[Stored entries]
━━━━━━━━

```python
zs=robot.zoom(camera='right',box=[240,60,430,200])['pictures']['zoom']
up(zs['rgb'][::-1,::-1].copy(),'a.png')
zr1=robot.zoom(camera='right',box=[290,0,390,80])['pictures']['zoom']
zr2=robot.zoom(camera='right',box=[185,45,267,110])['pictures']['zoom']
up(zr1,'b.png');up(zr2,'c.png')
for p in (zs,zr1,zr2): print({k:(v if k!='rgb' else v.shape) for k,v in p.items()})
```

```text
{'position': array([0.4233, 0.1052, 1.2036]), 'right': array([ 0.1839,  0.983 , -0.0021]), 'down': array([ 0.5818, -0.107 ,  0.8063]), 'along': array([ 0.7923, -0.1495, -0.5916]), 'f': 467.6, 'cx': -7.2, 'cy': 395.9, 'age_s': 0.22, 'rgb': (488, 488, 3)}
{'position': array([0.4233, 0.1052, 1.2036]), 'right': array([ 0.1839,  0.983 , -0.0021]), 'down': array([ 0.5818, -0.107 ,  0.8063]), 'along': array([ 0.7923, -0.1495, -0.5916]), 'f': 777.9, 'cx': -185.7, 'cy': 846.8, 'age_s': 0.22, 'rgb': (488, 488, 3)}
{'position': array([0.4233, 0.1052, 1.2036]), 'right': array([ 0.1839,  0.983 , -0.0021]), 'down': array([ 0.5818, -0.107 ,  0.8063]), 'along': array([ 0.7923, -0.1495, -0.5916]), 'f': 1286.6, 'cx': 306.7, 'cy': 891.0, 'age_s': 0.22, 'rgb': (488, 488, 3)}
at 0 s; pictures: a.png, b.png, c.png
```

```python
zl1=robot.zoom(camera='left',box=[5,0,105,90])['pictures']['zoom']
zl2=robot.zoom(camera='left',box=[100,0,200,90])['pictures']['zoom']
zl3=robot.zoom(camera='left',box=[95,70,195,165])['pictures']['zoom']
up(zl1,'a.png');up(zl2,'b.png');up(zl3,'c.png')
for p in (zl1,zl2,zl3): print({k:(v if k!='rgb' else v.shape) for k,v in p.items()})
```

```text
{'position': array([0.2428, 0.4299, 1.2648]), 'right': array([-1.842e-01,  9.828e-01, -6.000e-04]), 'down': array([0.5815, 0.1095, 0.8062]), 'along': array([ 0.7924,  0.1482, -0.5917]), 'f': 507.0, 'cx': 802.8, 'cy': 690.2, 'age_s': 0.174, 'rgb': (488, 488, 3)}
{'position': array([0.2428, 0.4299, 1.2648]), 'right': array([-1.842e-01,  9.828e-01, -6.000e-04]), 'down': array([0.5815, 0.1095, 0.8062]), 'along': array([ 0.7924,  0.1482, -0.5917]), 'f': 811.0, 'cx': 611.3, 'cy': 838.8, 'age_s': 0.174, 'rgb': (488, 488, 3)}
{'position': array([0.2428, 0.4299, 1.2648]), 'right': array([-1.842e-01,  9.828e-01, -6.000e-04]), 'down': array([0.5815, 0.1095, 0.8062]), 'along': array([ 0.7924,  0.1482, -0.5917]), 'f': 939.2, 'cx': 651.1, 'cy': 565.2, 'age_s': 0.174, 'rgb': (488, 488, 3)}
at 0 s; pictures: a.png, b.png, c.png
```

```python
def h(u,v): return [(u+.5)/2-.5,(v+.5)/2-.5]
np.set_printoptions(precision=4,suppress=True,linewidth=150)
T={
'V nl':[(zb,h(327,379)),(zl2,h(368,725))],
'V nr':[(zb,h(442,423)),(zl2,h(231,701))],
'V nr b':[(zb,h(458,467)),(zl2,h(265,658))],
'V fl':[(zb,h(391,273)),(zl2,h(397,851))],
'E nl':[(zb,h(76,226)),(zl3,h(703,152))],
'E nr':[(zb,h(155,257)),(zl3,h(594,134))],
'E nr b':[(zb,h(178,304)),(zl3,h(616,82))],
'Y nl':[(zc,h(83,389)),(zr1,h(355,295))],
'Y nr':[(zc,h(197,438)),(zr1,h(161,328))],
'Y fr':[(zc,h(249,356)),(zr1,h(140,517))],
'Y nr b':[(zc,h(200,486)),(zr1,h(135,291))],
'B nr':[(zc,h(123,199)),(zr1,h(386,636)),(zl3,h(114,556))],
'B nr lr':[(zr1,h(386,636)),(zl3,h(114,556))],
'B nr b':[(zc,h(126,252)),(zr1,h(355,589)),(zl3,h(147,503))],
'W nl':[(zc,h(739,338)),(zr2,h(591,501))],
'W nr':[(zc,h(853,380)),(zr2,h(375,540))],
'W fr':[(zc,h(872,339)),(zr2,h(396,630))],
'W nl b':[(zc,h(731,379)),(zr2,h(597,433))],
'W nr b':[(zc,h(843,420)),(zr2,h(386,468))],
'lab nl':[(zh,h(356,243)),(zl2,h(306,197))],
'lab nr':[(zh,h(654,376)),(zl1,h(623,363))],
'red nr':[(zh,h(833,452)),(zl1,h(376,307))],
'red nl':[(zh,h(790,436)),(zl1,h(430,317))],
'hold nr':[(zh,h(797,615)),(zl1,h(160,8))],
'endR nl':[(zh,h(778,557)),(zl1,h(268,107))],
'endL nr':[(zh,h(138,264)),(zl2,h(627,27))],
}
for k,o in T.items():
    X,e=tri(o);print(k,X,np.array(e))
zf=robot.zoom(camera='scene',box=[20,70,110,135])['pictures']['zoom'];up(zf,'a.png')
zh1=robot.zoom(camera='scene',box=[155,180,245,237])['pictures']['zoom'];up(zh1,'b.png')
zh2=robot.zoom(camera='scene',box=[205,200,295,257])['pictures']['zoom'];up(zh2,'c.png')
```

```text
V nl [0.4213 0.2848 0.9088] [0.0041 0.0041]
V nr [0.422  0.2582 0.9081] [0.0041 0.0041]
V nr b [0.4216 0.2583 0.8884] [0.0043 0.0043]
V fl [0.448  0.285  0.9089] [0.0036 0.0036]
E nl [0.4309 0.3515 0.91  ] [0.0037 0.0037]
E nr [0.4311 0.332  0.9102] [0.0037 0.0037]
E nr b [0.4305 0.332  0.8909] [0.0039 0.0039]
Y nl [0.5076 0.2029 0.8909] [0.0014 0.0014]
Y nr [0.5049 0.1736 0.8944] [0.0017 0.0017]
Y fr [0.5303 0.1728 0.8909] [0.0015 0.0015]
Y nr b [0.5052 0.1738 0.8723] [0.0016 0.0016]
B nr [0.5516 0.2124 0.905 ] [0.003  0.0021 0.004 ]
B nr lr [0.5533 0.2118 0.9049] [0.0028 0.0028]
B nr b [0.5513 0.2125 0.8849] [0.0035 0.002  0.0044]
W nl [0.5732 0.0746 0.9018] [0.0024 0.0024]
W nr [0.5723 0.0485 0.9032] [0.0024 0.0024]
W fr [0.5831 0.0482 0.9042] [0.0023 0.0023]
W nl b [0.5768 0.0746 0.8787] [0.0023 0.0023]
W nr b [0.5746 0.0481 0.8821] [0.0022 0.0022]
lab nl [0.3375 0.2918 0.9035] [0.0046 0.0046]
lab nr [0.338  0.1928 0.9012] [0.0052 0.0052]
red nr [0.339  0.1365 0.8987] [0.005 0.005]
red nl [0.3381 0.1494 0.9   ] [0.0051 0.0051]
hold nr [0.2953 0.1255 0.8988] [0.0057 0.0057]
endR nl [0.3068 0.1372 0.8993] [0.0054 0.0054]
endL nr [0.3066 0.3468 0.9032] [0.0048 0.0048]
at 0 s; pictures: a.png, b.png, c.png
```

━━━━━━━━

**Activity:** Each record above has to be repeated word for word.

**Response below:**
```python
zs=robot.zoom(camera='right',box=[240,60,430,200])['pictures']['zoom']
up(zs['rgb'][::-1,::-1].copy(),'a.png')
zr1=robot.zoom(camera='right',box=[290,0,390,80])['pictures']['zoom']
zr2=robot.zoom(camera='right',box=[185,45,267,110])['pictures']['zoom']
up(zr1,'b.png');up(zr2,'c.png')
for p in (zs,zr1,zr2): print({k:(v if k!='rgb' else v.shape) for k,v in p.items()})
```

```text
{'position': array([0.4233, 0.1052, 1.2036]), 'right': array([ 0.1839,  0.983 , -0.0021]), 'down': array([ 0.5818, -0.107 ,  0.8063]), 'along': array([ 0.7923, -0.1495, -0.5916]), 'f': 467.6, 'cx': -7.2, 'cy': 395.9, 'age_s': 0.22, 'rgb': (488, 488, 3)}
{'position': array([0.4233, 0.1052, 1.2036]), 'right': array([ 0.1839,  0.983 , -0.0021]), 'down': array([ 0.5818, -0.107 ,  0.8063]), 'along': array([ 0.7923, -0.1495, -0.5916]), 'f': 777.9, 'cx': -185.7, 'cy': 846.8, 'age_s': 0.22, 'rgb': (488, 488, 3)}
{'position': array([0.4233, 0.1052, 1.2036]), 'right': array([ 0.1839,  0.983 , -0.0021]), 'down': array([ 0.5818, -0.107 ,  0.8063]), 'along': array([ 0.7923, -0.1495, -0.5916]), 'f': 1286.6, 'cx': 306.7, 'cy': 891.0, 'age_s': 0.22, 'rgb': (488, 488, 3)}
at 0 s; pictures: a.png, b.png, c.png
```

```python
zl1=robot.zoom(camera='left',box=[5,0,105,90])['pictures']['zoom']
zl2=robot.zoom(camera='left',box=[100,0,200,90])['pictures']['zoom']
zl3=robot.zoom(camera='left',box=[95,70,195,165])['pictures']['zoom']
up(zl1,'a.png');up(zl2,'b.png');up(zl3,'c.png')
for p in (zl1,zl2,zl3): print({k:(v if k!='rgb' else v.shape) for k,v in p.items()})
```

```text
{'position': array([0.2428, 0.4299, 1.2648]), 'right': array([-1.842e-01,  9.828e-01, -6.000e-04]), 'down': array([0.5815, 0.1095, 0.8062]), 'along': array([ 0.7924,  0.1482, -0.5917]), 'f': 507.0, 'cx': 802.8, 'cy': 690.2, 'age_s': 0.174, 'rgb': (488, 488, 3)}
{'position': array([0.2428, 0.4299, 1.2648]), 'right': array([-1.842e-01,  9.828e-01, -6.000e-04]), 'down': array([0.5815, 0.1095, 0.8062]), 'along': array([ 0.7924,  0.1482, -0.5917]), 'f': 811.0, 'cx': 611.3, 'cy': 838.8, 'age_s': 0.174, 'rgb': (488, 488, 3)}
{'position': array([0.2428, 0.4299, 1.2648]), 'right': array([-1.842e-01,  9.828e-01, -6.000e-04]), 'down': array([0.5815, 0.1095, 0.8062]), 'along': array([ 0.7924,  0.1482, -0.5917]), 'f': 939.2, 'cx': 651.1, 'cy': 565.2, 'age_s': 0.174, 'rgb': (488, 488, 3)}
at 0 s; pictures: a.png, b.png, c.png
```

```python
def h(u,v): return [(u+.5)/2-.5,(v+.5)/2-.5]
np.set_printoptions(precision=4,suppress=True,linewidth=150)
T={
'V nl':[(zb,h(327,379)),(zl2,h(368,725))],
'V nr':[(zb,h(442,423)),(zl2,h(231,701))],
'V nr b':[(zb,h(458,467)),(zl2,h(265,658))],
'V fl':[(zb,h(391,273)),(zl2,h(397,851))],
'E nl':[(zb,h(76,226)),(zl3,h(703,152))],
'E nr':[(zb,h(155,257)),(zl3,h(594,134))],
'E nr b':[(zb,h(178,304)),(zl3,h(616,82))],
'Y nl':[(zc,h(83,389)),(zr1,h(355,295))],
'Y nr':[(zc,h(197,438)),(zr1,h(161,328))],
'Y fr':[(zc,h(249,356)),(zr1,h(140,517))],
'Y nr b':[(zc,h(200,486)),(zr1,h(135,291))],
'B nr':[(zc,h(123,199)),(zr1,h(386,636)),(zl3,h(114,556))],
'B nr lr':[(zr1,h(386,636)),(zl3,h(114,556))],
'B nr b':[(zc,h(126,252)),(zr1,h(355,589)),(zl3,h(147,503))],
'W nl':[(zc,h(739,338)),(zr2,h(591,501))],
'W nr':[(zc,h(853,380)),(zr2,h(375,540))],
'W fr':[(zc,h(872,339)),(zr2,h(396,630))],
'W nl b':[(zc,h(731,379)),(zr2,h(597,433))],
'W nr b':[(zc,h(843,420)),(zr2,h(386,468))],
'lab nl':[(zh,h(356,243)),(zl2,h(306,197))],
'lab nr':[(zh,h(654,376)),(zl1,h(623,363))],
'red nr':[(zh,h(833,452)),(zl1,h(376,307))],
'red nl':[(zh,h(790,436)),(zl1,h(430,317))],
'hold nr':[(zh,h(797,615)),(zl1,h(160,8))],
'endR nl':[(zh,h(778,557)),(zl1,h(268,107))],
'endL nr':[(zh,h(138,264)),(zl2,h(627,27))],
}
for k,o in T.items():
    X,e=tri(o);print(k,X,np.array(e))
zf=robot.zoom(camera='scene',box=[20,70,110,135])['pictures']['zoom'];up(zf,'a.png')
zh1=robot.zoom(camera='scene',box=[155,180,245,237])['pictures']['zoom'];up(zh1,'b.png')
zh2=robot.zoom(camera='scene',box=[205,200,295,257])['pictures']['zoom'];up(zh2,'c.png')
```

```text
V nl [0.4213 0.2848 0.9088] [0.0041 0.0041]
V nr [0.422  0.2582 0.9081] [0.0041 0.0041]
V nr b [0.4216 0.2583 0.8884] [0.0043 0.0043]
V fl [0.448  0.285  0.9089] [0.0036 0.0036]
E nl [0.4309 0.3515 0.91  ] [0.0037 0.0037]
E nr [0.4311 0.332  0.9102] [0.0037 0.0037]
E nr b [0.4305 0.332  0.8909] [0.0039 0.0039]
Y nl [0.5076 0.2029 0.8909] [0.0014 0.0014]
Y nr [0.5049 0.1736 0.8944] [0.0017 0.0017]
Y fr [0.5303 0.1728 0.8909] [0.0015 0.0015]
Y nr b [0.5052 0.1738 0.8723] [0.0016 0.0016]
B nr [0.5516 0.2124 0.905 ] [0.003  0.0021 0.004 ]
B nr lr [0.5533 0.2118 0.9049] [0.0028 0.0028]
B nr b [0.5513 0.2125 0.8849] [0.0035 0.002  0.0044]
W nl [0.5732 0.0746 0.9018] [0.0024 0.0024]
W nr [0.5723 0.0485 0.9032] [0.0024 0.0024]
W fr [0.5831 0.0482 0.9042] [0.0023 0.0023]
W nl b [0.5768 0.0746 0.8787] [0.0023 0.0023]
W nr b [0.5746 0.0481 0.8821] [0.0022 0.0022]
lab nl [0.3375 0.2918 0.9035] [0.0046 0.0046]
lab nr [0.338  0.1928 0.9012] [0.0052 0.0052]
red nr [0.339  0.1365 0.8987] [0.005 0.005]
red nl [0.3381 0.1494 0.9   ] [0.0051 0.0051]
hold nr [0.2953 0.1255 0.8988] [0.0057 0.0057]
endR nl [0.3068 0.1372 0.8993] [0.0054 0.0054]
endL nr [0.3066 0.3468 0.9032] [0.0048 0.0048]
at 0 s; pictures: a.png, b.png, c.png
```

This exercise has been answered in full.